Labor aiming to hurt the poor – for their own good
Australia’s shadow treasurer Chris Bowen has said that the Labor party is ‘keenly aware’ that its proposal to push the price of cigarettes to $40 a pack by 2020 would hurt the poor, according to a story by Eliza Borrello for the Australian Broadcasting Corporation.
The government has been increasing its cigarette tax take regularly under a policy that saw the penultimate increase of 12.5 percent imposed on September 1. A pack of 25 cigarettes currently retails for $25-30.
But the Labor Party has said that if it came to power in elections due next year it would continue the policy of increasing taxes.
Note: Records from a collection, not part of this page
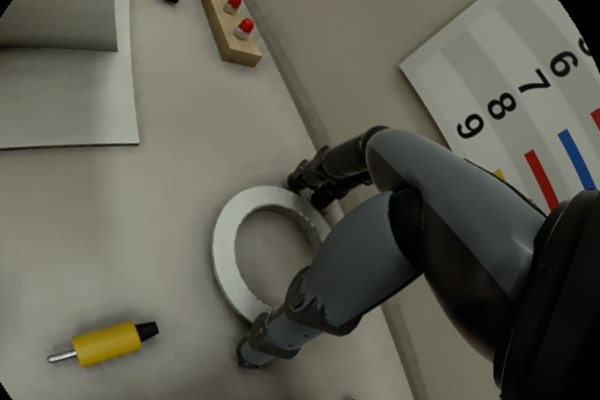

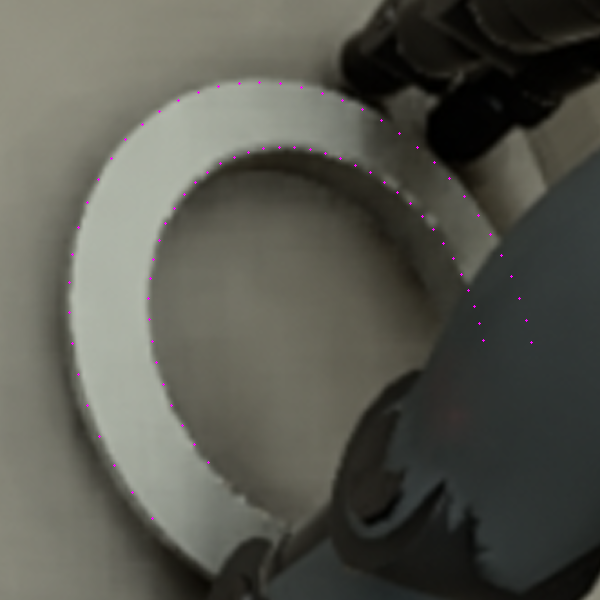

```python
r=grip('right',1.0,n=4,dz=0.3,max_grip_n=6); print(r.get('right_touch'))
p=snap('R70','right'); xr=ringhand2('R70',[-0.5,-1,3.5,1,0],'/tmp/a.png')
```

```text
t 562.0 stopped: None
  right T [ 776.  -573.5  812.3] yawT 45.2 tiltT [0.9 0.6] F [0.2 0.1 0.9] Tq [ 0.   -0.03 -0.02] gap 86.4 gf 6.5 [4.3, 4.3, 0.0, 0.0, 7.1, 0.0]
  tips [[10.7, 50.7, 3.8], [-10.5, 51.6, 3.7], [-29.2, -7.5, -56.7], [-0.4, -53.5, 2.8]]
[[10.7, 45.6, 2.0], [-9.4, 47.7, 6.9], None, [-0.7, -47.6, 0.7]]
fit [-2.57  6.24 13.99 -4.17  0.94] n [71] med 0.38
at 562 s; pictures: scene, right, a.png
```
Bowen was quoted as saying that financially poor people smoked more than did the better off, and that these poor people died earlier, in part because of their smoking.
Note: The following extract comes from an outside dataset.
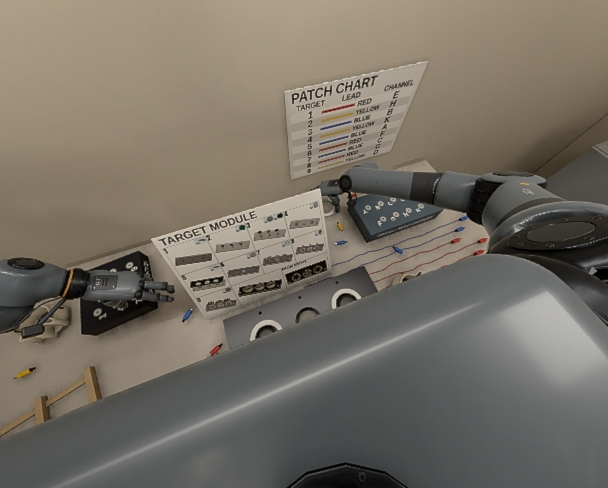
“That is offensive to us as the Labor Party,” he said. “This is a measure which will make a contribution to doing something about that.”
Increasing tobacco taxes by 12.5 per cent four more times until 2020 would reap $47.7 billion in revenue over 10 years, according to the Parliamentary Budget Office, and Labor claims that its policy would generate ‘savings’ of almost $50 billion over the medium term while almost doubling the rate at which people quit smoking.
Labor’s health spokeswoman Catherine King said that her party wanted to put the savings towards budget consolidation, but also “towards very important health initiatives”.
British American Tobacco Australia was quoted as saying that Labor’s proposed cigarette tax increases would drive the trade in illegal tobacco.
Company spokesman Scott McIntyre said the change would only push smokers into the black market, which accounted for 14 percent of all tobacco consumed in Australia.